Narrative Nonfiction: Some Beatings are Worth Taking, Brolly Lady, aka Standing in the Gap…

      …  Memories of a “Brolly Lady” …

     There it was again.  I knew that sound.

“Oy, they’re having a fight down there!”

     That was what Mona thought.  I knew better.  That was an old sound, from a lifetime ago.  One I thought I’d finally escaped.   I should have known better.

     I looked out the window, counting five men holding smart phones up toward the screams.  Then my feet moved of their own accord.  It was only from hearing a muffled shout as the door slammed behind me that I knew I’d left the flat.  The rain had just ended, and the pavement was still wet.  My feet pulled me to the source of that sound.  Not the shouting, not the screaming, but the one I remembered so deeply that it still hid under the table with my inner child.  The sound of a head hitting a wall.

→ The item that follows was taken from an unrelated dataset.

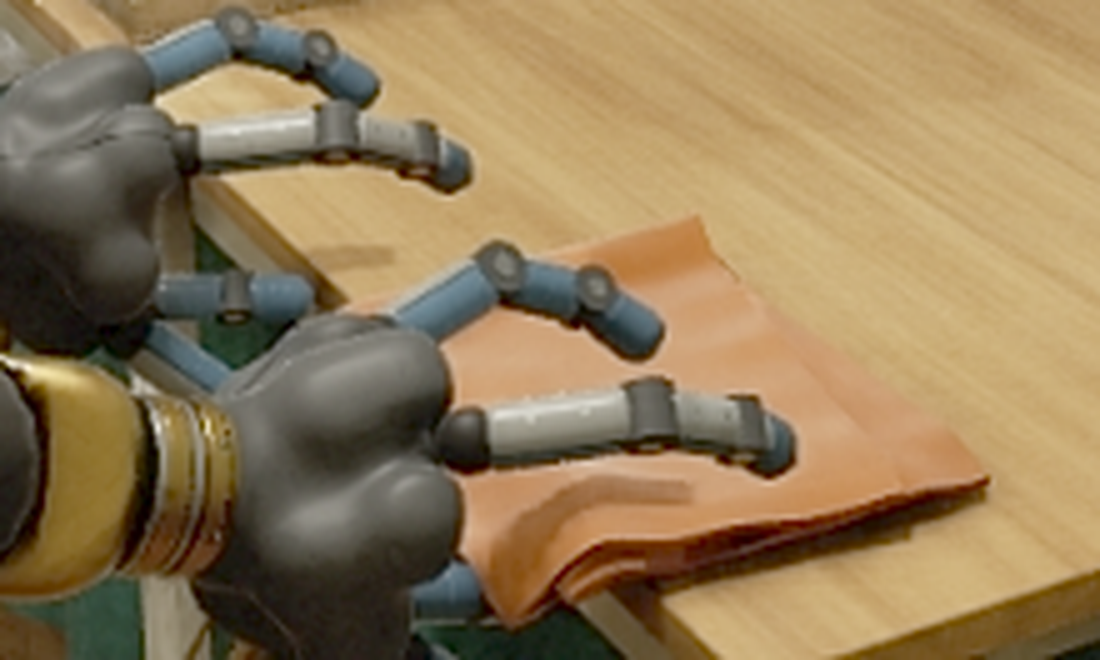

     There it was again, but this time, I could see them.  Both of them.  The woman’s head sounded like a watermelon when she slammed against the wall, sliding down those slimy bricks to finish crumpled on the filthy paving stones.  Her eyes were open wide, looking stunned and frightened, as a giant advanced on her from the ten or fifteen feet from where he’d launched her.  My stomach churned as the pain of that impact coursed through my own body, as if I had been the one tossed like a sack of rice into that wall.

     Looking at the giant, I wanted to flee, abandon this woman to her fate.  But my feet had a will of their own, carrying me right into the one spot where I didn’t want to be:  about 5 steps between each of them.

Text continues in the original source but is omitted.